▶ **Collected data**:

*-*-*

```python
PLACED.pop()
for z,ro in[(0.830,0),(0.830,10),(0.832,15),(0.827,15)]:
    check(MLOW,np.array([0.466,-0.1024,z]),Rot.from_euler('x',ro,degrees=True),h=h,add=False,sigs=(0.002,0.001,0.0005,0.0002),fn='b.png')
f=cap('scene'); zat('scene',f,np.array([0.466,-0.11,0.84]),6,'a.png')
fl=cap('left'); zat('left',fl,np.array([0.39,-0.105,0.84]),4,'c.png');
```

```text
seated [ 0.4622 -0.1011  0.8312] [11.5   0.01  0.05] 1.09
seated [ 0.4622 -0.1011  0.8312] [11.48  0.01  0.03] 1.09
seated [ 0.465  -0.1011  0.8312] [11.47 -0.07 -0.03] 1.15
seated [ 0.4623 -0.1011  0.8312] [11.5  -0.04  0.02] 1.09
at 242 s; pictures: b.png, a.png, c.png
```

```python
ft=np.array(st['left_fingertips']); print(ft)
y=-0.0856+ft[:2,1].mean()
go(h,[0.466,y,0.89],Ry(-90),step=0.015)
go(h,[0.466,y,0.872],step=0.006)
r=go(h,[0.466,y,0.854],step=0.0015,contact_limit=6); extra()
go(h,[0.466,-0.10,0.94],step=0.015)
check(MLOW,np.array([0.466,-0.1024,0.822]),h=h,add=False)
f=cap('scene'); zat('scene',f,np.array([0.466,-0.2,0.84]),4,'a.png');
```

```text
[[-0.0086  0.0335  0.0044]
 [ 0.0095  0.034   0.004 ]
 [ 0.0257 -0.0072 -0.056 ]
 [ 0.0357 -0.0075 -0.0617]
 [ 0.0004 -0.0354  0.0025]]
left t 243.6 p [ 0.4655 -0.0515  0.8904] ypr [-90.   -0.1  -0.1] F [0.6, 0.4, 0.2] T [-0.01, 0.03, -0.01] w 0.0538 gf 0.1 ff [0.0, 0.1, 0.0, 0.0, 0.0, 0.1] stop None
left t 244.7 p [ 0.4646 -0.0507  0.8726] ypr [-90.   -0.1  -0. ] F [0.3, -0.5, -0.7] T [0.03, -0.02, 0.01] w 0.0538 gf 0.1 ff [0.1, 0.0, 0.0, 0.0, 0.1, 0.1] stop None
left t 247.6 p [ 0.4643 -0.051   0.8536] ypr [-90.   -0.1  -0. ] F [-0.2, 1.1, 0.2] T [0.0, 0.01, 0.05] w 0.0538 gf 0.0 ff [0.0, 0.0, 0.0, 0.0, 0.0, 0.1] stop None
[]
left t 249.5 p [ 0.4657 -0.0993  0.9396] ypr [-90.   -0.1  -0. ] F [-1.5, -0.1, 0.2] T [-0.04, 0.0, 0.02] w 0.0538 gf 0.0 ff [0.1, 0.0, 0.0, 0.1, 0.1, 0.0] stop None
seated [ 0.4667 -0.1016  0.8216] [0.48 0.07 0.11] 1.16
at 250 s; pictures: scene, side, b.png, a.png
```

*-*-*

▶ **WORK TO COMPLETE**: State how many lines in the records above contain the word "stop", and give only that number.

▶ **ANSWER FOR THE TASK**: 4